Ahhhh, property taxes. The price we pay for our little pieces of paradise. Property taxes are a reality of homeownership that can often cause confusion or even stress for people, but they don’t have to! When buying a house, the key to successful financial planning is understanding what they are, how they’re calculated, and specifics related to your location.
What are Property Taxes?
Property taxes are the annual fees property owners pay to local government units, typically counties/boroughs, cities, or towns. These funds are a critical source of revenue used to finance public services like schools, roads, police and fire departments, parks, libraries, and more. Property taxes apply to all real estate types – residential, commercial, and undeveloped land.
How are Property Taxes Calculated?
The amount of property tax owed is determined by two main factors: the property’s assessed value and the local tax rate.
The assessed value is an estimate of a property’s market value – what it might sell for in the current market. Local government assessors conduct these valuations based on the property’s size, type, features, location, and, often, the recent sales of comparable properties.
The tax rate (a mill levy or millage rate) is set by various local government entities, including school districts, city, and county/borough boards, and special districts like fire protection or sanitation. A mill equals $1 of tax for every $1,000 of assessed property value. If several jurisdictions charge taxes in one area, their mill rates are added to compute the total tax rate.
Your property tax bill is calculated by multiplying the assessed value of your property (minus any exemptions) by the total tax rate.
How Are Property Taxes Collected?
Property taxes are typically due in two installments in the Mat-Su Valley. The first half is due by the end of September, and the second half is due by mid-November. Payments can be made online through the Mat-Su Borough’s website, mailed, or dropped off at the Borough building in Palmer.
However, homeowners may also opt to set up automatic payments through their bank. Your mortgage lender will typically collect property taxes as part of your monthly payment. They’ll hold the funds in an escrow account, and then they’ll pay the taxes on your behalf bi-annually. It’s a very convenient way to take care of property taxes seamlessly.
Why Are Property Taxes Often Required As Part Of Mortgage Payment?
There are several reasons that your property taxes being part of your mortgage payment are beneficial. The one most homebuyers face is the lender requirement. In many cases, mortgage lenders require property taxes to be paid as part of the mortgage payment. This is to protect the lender’s interest in the property; if property taxes are not paid, and a lien is placed on the property, it could jeopardize the lender’s investment.

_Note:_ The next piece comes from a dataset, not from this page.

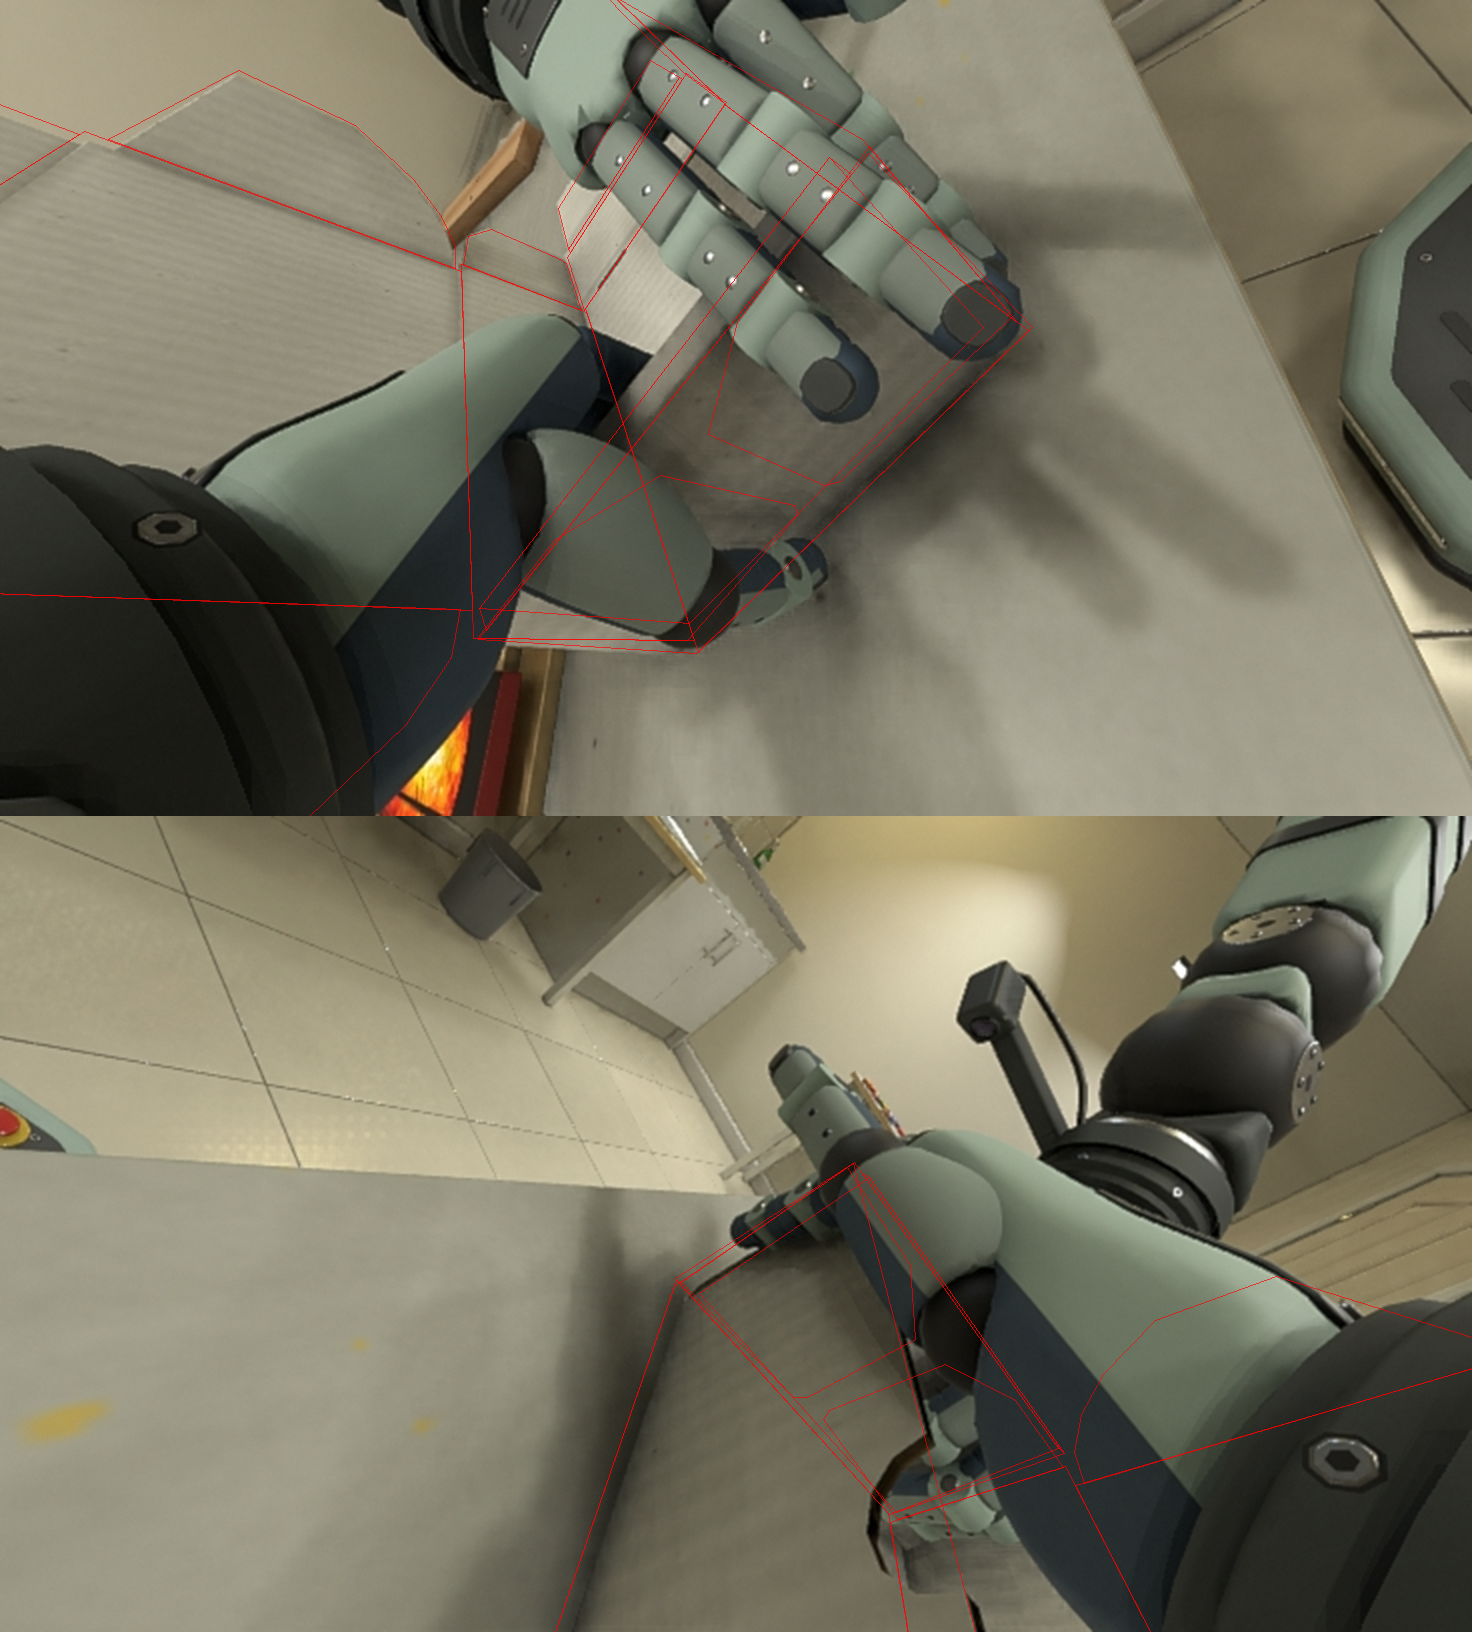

That doesn’t mean it’s not convenient for you too. Property tax bills can be quite large, particularly in areas with high property values or tax rates. By spreading out these payments throughout the year, homeowners can more easily manage their cash flow and budget. It can help with budgeting. Plus, it’s one less bill to pay since your mortgage company handles the payment for you.
Additionally, Mortgage companies typically hold property tax payments in an escrow account and then pay the tax bill when it is due. This helps ensure timely payments are made, preventing late fees and potential tax liens.

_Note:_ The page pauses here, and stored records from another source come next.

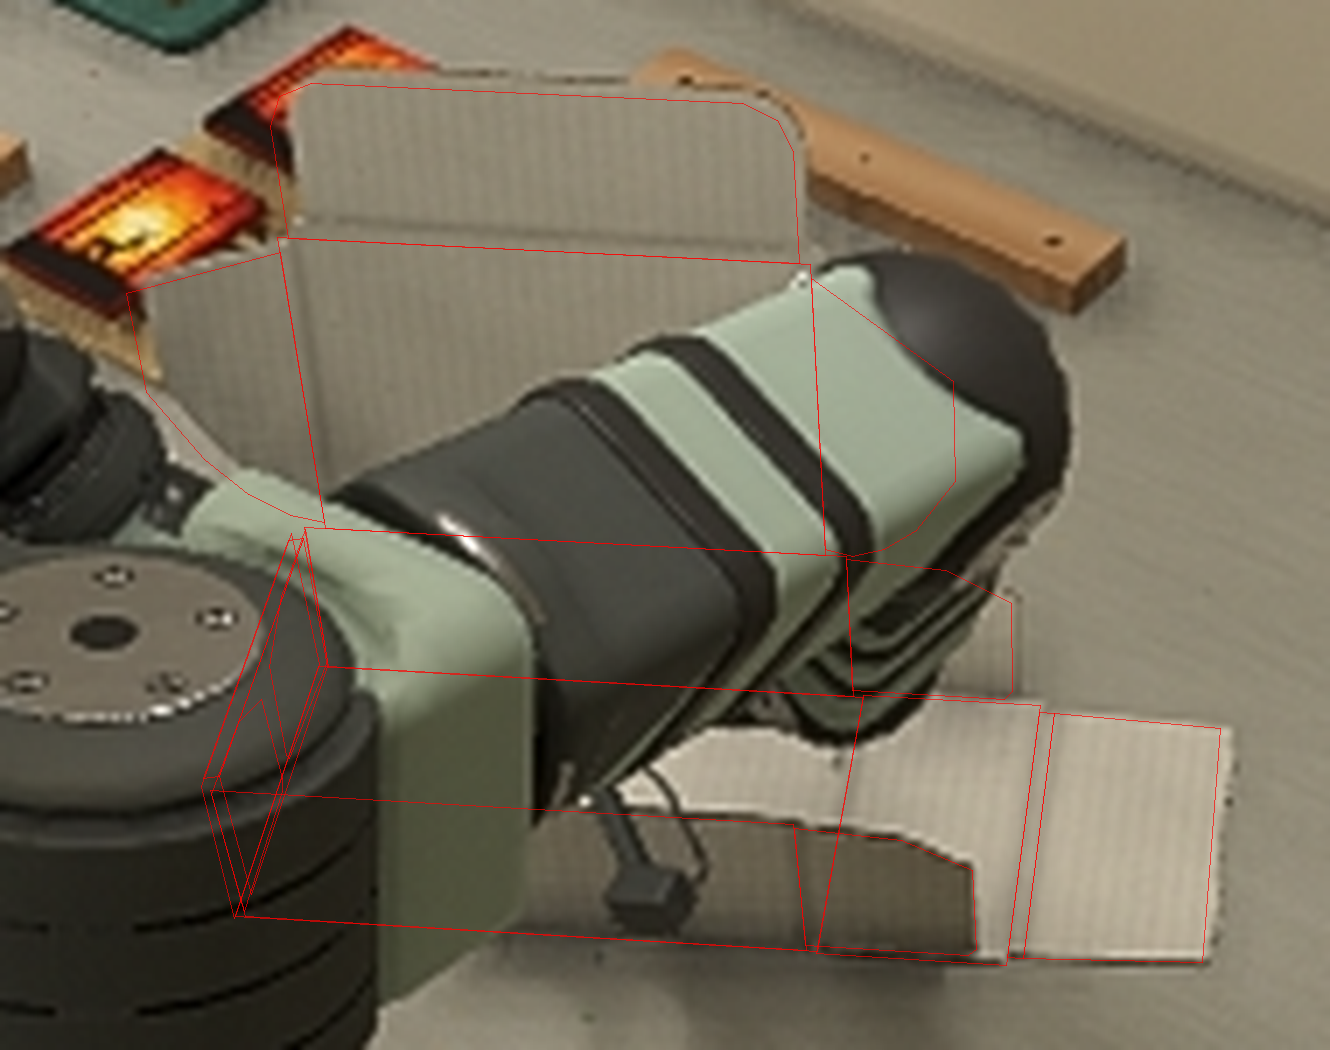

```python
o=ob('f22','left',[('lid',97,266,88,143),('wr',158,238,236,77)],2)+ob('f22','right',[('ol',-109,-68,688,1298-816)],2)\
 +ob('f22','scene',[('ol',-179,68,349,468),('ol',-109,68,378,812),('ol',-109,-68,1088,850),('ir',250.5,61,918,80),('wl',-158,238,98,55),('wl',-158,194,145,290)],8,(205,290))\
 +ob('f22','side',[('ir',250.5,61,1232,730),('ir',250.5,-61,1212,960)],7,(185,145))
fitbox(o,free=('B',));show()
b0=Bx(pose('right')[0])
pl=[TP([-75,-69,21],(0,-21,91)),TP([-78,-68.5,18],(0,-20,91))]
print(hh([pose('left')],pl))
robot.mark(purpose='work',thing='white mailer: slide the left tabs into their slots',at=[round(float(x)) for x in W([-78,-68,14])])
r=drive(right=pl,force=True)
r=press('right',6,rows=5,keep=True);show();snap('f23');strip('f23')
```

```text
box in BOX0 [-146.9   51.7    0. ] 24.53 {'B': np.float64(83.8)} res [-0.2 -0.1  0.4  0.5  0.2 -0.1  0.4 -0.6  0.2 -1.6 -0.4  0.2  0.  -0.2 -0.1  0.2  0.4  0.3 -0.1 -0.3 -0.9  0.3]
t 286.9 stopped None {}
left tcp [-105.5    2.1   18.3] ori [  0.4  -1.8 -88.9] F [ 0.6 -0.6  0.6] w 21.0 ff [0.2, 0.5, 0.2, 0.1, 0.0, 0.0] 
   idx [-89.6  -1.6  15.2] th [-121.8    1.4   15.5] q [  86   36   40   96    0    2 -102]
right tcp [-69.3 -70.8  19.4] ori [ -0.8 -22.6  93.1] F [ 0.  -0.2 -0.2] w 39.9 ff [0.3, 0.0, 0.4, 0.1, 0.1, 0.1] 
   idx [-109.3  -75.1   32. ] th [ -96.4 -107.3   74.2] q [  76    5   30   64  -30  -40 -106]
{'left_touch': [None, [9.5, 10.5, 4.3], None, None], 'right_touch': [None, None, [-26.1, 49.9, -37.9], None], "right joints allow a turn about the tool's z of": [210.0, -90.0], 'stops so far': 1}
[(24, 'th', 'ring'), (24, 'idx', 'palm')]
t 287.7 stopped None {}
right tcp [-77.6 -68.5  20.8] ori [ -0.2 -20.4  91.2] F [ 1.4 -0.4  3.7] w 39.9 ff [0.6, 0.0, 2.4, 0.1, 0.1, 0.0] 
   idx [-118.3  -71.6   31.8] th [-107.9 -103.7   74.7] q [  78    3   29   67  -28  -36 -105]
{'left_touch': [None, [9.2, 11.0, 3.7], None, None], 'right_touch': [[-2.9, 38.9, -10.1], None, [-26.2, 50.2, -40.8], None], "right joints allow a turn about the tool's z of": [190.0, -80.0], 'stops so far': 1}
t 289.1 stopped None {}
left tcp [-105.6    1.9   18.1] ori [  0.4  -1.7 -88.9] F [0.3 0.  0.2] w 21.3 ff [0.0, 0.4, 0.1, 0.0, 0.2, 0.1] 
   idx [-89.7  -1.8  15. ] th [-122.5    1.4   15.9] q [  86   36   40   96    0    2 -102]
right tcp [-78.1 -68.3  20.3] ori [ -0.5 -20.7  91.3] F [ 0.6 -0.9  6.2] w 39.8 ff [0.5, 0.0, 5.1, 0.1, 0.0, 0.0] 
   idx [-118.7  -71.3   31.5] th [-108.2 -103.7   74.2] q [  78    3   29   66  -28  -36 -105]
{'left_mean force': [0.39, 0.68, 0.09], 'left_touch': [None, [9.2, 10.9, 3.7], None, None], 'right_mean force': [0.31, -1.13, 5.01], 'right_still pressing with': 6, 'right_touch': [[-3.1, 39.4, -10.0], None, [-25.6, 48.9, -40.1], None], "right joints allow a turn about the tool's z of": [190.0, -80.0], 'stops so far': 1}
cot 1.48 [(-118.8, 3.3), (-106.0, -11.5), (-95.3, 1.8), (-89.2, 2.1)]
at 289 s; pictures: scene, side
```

Property Taxes in the Mat-Su Valley, AK
Mat-Su Valley homeowners have some specific things to know about when it comes to property taxes. Here, real property is revalued every year. This means that the assessed value of your home may change each year, and that’s based on things like renovations, changes in your home’s condition and market conditions as well.
In the Mat-Su Borough, the total mill rate in 2022 was 10.344 mills (or roughly 1.0344%). This includes taxes charged by the Borough, School District and any applicable service areas.
For example, if you own a home in the Mat-Su Borough assessed at $250,000, your annual property tax would be approximately $2,586 (250,000 * 0.010344).
There are also a couple of property exemptions that homeowners or buyers in the Mat-Su
Valley may qualify for. The Senior Citizen/Disabled Veteran Exemptions are a great advantage
Some of our property taxes here in Alaska may be higher than others due to the lack of taxes from sources like other states. We don’t have state sales tax or state income tax, and while some municipalities in Alaska have local taxes, Alaska’s overall tax burden is among the lowest in the U.S., a balance we achieve through revenues from the state’s abundant natural resources. In fact, the average effective property tax rate here is 1.31%, which is lower than the state average.
Property taxes may seem overwhelming and like ‘extra’ money that is paid as part of your mortgage, but when you understand how they’re calculated and what they’re used for, it’s easier. When you’re looking at homes to buy, that’s one of the things you’ll want to consider, and knowing how to calculate them and that they’re often paid automatically as part of your mortgage payment can take a lot of the pressure off!